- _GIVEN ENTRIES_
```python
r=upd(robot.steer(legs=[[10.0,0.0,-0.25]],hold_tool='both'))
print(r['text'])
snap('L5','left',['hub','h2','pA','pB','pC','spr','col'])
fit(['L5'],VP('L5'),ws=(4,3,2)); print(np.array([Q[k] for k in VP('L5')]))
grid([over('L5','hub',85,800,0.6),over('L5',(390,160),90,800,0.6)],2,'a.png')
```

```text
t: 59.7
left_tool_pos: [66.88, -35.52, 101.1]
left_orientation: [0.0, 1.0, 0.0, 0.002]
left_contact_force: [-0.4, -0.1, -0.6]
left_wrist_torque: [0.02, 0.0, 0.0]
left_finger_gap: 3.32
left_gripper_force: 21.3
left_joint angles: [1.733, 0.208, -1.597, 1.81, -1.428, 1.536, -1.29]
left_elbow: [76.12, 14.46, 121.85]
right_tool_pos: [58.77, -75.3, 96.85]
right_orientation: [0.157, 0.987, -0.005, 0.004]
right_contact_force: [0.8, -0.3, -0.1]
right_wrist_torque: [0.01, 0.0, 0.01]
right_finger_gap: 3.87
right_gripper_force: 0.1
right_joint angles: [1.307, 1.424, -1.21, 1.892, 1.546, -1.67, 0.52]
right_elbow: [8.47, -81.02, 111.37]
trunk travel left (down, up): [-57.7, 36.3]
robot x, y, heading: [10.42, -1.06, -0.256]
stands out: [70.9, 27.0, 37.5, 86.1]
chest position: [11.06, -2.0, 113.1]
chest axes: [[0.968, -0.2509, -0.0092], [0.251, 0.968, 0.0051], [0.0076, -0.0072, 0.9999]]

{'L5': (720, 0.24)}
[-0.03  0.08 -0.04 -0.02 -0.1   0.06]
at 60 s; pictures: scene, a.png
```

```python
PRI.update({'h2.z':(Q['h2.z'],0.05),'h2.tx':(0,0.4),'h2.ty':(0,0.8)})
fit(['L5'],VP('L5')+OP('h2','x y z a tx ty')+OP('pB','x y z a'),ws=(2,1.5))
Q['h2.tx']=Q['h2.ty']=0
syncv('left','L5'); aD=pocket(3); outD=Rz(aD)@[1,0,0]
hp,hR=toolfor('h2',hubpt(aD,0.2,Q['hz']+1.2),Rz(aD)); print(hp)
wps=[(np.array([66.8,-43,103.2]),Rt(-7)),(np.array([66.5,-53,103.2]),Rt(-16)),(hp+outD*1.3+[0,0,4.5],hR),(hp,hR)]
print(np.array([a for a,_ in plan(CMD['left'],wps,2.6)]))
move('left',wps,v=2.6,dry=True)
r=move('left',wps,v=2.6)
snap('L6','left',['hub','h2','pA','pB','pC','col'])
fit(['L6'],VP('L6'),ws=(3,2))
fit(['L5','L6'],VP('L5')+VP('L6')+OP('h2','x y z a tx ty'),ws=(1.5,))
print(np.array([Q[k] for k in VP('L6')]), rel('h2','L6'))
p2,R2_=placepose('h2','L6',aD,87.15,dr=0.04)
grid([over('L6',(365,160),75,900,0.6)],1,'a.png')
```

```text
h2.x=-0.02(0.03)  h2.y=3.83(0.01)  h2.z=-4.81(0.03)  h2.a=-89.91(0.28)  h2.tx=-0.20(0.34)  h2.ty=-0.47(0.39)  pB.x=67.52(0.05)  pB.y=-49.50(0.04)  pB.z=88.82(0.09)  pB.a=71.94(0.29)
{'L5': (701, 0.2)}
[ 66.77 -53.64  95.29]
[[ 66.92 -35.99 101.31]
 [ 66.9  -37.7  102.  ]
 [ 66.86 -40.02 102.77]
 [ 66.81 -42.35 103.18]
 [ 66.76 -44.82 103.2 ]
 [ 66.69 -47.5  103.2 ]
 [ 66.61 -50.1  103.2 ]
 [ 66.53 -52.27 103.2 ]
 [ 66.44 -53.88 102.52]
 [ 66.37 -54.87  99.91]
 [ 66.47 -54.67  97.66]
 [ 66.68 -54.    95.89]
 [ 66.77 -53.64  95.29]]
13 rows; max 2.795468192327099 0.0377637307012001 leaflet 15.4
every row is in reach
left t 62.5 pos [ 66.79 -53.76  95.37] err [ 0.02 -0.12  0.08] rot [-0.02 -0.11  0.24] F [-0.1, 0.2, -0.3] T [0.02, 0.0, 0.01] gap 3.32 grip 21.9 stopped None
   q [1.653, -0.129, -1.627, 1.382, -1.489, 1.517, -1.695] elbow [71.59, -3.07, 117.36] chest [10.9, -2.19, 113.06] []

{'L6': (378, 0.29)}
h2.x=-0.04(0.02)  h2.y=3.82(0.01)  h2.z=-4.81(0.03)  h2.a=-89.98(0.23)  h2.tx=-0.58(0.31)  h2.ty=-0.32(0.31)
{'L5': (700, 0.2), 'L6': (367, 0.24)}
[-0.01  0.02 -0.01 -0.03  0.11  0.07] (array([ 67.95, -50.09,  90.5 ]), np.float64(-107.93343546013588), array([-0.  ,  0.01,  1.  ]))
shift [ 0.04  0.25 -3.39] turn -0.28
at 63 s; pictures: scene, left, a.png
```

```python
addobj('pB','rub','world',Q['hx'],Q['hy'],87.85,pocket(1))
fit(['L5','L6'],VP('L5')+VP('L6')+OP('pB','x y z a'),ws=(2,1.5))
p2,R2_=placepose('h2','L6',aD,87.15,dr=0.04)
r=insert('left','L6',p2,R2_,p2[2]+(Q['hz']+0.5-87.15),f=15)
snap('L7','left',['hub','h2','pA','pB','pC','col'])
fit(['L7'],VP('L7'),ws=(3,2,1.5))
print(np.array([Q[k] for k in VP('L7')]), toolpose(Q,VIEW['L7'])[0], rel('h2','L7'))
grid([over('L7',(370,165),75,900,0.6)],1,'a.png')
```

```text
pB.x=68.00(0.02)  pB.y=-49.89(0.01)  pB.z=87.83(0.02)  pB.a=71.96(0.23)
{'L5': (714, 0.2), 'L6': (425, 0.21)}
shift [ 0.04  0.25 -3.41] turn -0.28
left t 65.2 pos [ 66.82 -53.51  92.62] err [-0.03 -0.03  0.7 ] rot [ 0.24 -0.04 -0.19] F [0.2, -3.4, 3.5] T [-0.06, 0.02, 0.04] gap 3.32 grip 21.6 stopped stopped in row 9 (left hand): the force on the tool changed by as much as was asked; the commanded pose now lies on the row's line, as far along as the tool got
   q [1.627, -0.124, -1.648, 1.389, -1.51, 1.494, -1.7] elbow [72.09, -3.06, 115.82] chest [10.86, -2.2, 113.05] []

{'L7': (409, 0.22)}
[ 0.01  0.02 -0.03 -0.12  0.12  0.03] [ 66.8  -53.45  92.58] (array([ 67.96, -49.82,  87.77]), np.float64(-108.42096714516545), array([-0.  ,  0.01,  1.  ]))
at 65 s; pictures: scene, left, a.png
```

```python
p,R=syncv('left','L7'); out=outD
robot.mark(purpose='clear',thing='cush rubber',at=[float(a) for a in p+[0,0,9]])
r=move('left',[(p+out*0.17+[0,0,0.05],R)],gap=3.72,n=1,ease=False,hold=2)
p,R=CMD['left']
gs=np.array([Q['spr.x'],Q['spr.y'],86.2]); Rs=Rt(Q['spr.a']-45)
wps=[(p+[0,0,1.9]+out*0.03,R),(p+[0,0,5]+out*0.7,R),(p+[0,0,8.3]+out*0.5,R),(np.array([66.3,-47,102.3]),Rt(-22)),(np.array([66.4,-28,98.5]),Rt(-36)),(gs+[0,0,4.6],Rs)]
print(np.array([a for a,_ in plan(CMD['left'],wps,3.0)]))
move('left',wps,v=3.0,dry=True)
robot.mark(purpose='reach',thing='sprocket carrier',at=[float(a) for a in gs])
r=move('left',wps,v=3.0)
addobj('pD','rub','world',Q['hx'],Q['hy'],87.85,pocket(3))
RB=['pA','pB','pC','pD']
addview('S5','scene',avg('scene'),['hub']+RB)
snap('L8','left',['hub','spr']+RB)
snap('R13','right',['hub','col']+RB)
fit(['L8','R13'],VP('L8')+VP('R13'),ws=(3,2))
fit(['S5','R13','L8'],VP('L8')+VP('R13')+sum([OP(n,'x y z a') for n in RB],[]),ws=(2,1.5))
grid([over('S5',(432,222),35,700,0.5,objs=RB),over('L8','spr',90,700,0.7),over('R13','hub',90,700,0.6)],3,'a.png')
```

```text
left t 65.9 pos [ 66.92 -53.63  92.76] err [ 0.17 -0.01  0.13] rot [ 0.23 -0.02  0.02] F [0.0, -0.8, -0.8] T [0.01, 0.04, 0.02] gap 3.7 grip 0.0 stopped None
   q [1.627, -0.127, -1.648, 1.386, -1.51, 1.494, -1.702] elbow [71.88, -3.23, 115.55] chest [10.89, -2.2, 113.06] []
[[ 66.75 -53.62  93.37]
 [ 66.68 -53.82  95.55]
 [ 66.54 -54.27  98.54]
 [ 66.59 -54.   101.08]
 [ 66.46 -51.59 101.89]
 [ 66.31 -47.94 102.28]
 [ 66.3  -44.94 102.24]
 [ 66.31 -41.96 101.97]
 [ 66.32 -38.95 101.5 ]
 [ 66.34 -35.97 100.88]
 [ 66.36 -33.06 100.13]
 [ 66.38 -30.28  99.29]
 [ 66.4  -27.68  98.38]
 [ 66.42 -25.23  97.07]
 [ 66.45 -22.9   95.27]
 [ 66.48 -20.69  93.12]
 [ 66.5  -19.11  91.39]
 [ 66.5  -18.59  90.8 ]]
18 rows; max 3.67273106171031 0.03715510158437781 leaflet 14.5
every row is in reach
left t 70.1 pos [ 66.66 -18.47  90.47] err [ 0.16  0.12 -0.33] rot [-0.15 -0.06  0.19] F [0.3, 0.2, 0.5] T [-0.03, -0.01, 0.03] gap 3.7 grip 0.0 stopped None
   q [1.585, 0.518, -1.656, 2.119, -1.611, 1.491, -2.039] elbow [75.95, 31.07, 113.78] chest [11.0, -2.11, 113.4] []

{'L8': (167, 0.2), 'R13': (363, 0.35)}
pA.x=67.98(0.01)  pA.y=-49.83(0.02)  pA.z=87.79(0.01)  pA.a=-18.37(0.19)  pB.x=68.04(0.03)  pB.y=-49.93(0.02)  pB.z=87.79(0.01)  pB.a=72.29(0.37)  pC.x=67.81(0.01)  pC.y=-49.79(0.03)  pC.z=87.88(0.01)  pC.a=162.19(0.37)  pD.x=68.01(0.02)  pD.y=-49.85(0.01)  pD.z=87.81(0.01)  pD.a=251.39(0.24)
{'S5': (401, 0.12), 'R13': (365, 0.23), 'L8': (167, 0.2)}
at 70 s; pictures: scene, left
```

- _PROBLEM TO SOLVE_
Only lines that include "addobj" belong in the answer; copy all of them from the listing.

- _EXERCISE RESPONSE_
addobj('pB','rub','world',Q['hx'],Q['hy'],87.85,pocket(1))
addobj('pD','rub','world',Q['hx'],Q['hy'],87.85,pocket(3))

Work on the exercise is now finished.